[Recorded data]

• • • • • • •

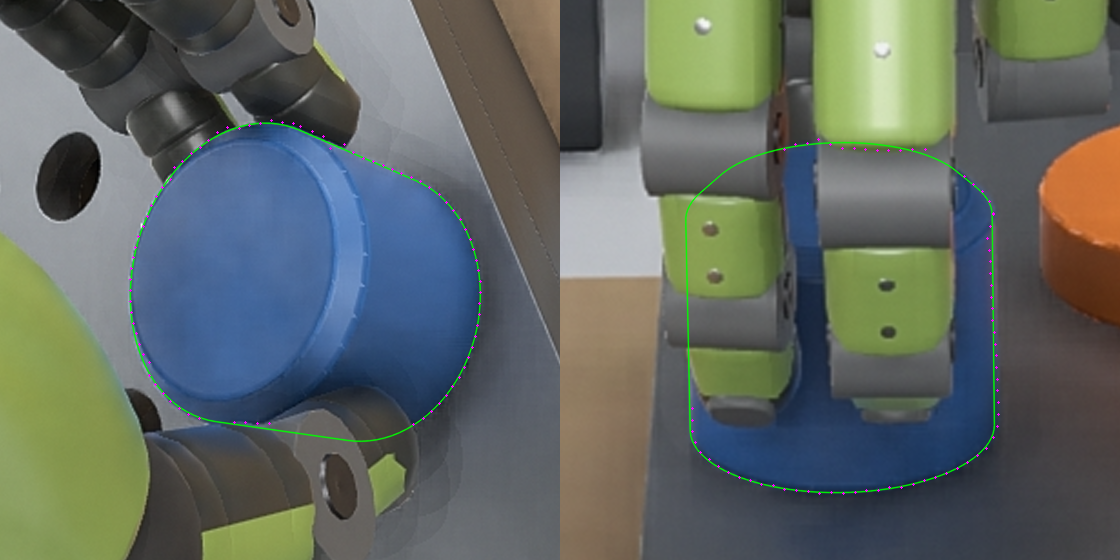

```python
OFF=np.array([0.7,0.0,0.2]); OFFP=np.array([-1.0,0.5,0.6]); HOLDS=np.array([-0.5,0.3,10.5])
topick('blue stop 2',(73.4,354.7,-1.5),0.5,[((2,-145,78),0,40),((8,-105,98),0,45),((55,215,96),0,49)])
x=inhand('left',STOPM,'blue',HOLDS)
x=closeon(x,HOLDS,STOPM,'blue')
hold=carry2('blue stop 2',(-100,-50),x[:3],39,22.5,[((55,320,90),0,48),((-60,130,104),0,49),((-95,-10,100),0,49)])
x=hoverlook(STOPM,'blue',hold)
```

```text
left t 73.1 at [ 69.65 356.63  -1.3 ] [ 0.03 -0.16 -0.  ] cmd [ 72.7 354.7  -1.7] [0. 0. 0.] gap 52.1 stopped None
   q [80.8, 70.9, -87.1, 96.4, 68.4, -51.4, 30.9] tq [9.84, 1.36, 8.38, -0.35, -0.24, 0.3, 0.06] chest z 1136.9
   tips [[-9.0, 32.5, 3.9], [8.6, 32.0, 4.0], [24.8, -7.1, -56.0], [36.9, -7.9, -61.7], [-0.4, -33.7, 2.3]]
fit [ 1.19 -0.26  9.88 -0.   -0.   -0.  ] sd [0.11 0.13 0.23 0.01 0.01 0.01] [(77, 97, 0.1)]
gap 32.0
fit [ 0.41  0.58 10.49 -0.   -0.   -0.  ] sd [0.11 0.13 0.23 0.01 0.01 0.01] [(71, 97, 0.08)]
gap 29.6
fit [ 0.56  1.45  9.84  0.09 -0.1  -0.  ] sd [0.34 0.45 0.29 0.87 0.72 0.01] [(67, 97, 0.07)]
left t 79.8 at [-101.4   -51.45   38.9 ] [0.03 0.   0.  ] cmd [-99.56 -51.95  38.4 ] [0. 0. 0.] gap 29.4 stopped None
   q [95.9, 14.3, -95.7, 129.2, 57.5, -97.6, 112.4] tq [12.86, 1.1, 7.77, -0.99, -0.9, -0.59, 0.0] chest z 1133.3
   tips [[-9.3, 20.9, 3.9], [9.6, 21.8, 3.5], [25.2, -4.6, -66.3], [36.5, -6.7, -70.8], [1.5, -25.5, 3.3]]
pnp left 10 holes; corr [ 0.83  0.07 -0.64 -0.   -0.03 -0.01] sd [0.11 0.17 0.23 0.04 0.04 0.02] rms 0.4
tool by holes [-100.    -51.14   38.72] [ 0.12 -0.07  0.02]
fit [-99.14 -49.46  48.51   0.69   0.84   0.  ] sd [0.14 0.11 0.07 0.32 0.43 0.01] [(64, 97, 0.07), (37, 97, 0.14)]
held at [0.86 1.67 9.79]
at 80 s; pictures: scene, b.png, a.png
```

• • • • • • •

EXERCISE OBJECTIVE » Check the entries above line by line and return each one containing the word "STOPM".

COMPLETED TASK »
x=inhand('left',STOPM,'blue',HOLDS)
x=closeon(x,HOLDS,STOPM,'blue')
x=hoverlook(STOPM,'blue',hold)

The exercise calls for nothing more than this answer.